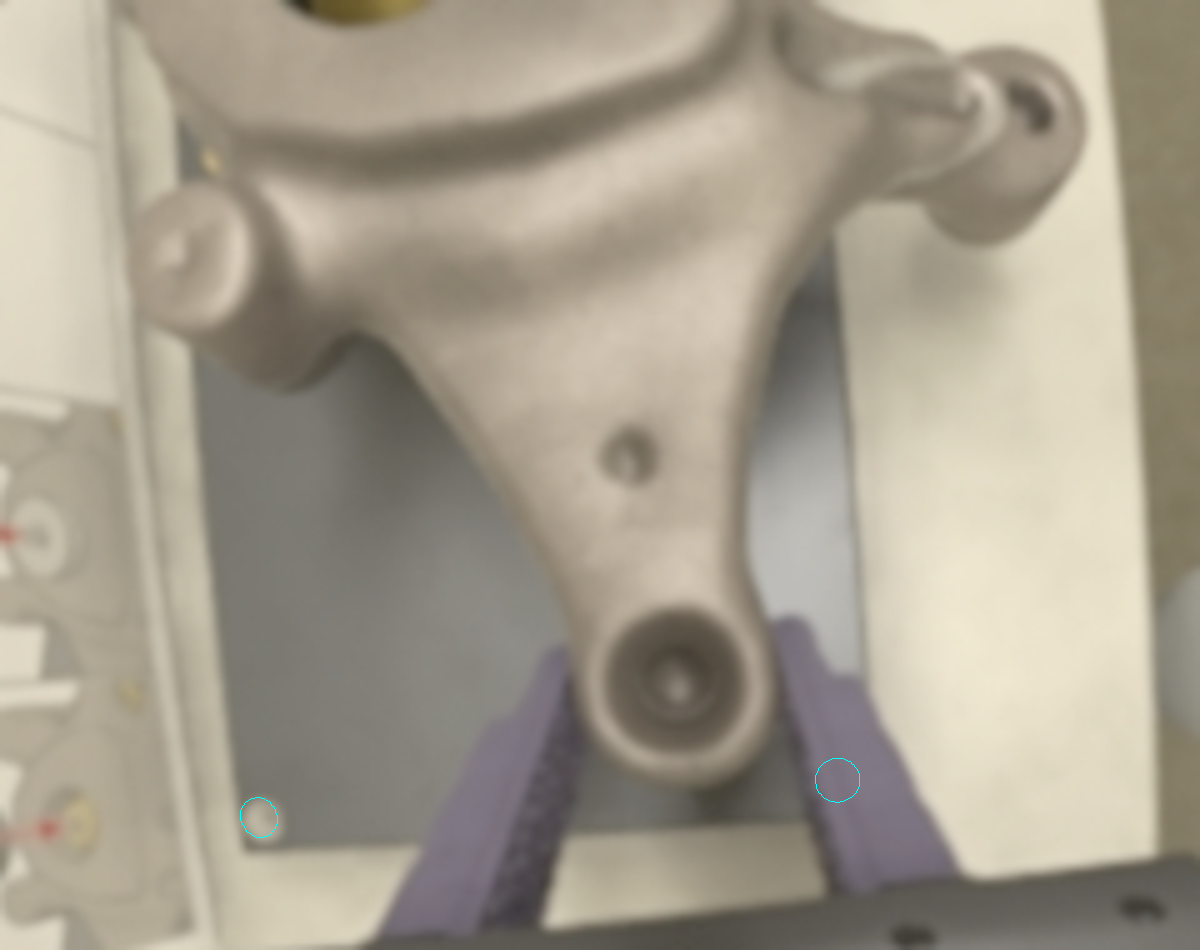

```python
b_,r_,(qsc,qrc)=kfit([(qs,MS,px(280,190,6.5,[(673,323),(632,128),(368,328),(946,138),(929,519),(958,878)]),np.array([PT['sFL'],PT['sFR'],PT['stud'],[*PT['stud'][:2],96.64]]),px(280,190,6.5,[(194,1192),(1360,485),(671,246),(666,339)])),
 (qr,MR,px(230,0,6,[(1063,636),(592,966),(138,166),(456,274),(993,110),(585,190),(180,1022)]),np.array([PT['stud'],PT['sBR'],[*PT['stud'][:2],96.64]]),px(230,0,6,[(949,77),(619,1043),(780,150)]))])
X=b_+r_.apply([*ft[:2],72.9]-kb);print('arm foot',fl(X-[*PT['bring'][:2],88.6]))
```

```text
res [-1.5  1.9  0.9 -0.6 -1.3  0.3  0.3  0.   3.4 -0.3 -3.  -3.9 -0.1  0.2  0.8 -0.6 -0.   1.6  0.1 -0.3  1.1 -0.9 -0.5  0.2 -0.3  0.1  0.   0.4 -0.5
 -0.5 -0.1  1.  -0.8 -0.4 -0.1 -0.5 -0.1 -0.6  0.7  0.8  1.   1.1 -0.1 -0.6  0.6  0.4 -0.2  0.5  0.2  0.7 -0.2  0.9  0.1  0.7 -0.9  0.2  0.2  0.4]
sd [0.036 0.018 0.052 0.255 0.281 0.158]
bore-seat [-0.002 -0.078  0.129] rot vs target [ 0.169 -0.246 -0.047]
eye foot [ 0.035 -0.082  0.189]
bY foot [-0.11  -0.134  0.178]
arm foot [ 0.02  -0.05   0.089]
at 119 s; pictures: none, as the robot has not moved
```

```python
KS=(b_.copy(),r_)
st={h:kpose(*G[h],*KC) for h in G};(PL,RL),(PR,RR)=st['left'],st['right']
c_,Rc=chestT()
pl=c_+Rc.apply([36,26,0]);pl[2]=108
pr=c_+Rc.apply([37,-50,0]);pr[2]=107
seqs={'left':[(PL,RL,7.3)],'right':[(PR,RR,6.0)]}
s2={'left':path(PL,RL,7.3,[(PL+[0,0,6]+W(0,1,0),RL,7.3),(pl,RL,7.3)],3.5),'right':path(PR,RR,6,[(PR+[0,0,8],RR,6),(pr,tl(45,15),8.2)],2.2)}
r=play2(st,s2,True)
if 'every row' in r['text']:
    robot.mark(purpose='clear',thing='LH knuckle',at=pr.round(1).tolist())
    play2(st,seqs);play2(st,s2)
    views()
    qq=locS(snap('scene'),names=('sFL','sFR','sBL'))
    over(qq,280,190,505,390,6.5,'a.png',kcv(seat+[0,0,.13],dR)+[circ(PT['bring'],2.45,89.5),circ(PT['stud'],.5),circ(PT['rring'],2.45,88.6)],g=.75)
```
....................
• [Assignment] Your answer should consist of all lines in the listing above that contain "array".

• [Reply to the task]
b_,r_,(qsc,qrc)=kfit([(qs,MS,px(280,190,6.5,[(673,323),(632,128),(368,328),(946,138),(929,519),(958,878)]),np.array([PT['sFL'],PT['sFR'],PT['stud'],[*PT['stud'][:2],96.64]]),px(280,190,6.5,[(194,1192),(1360,485),(671,246),(666,339)])),
 (qr,MR,px(230,0,6,[(1063,636),(592,966),(138,166),(456,274),(993,110),(585,190),(180,1022)]),np.array([PT['stud'],PT['sBR'],[*PT['stud'][:2],96.64]]),px(230,0,6,[(949,77),(619,1043),(780,150)]))])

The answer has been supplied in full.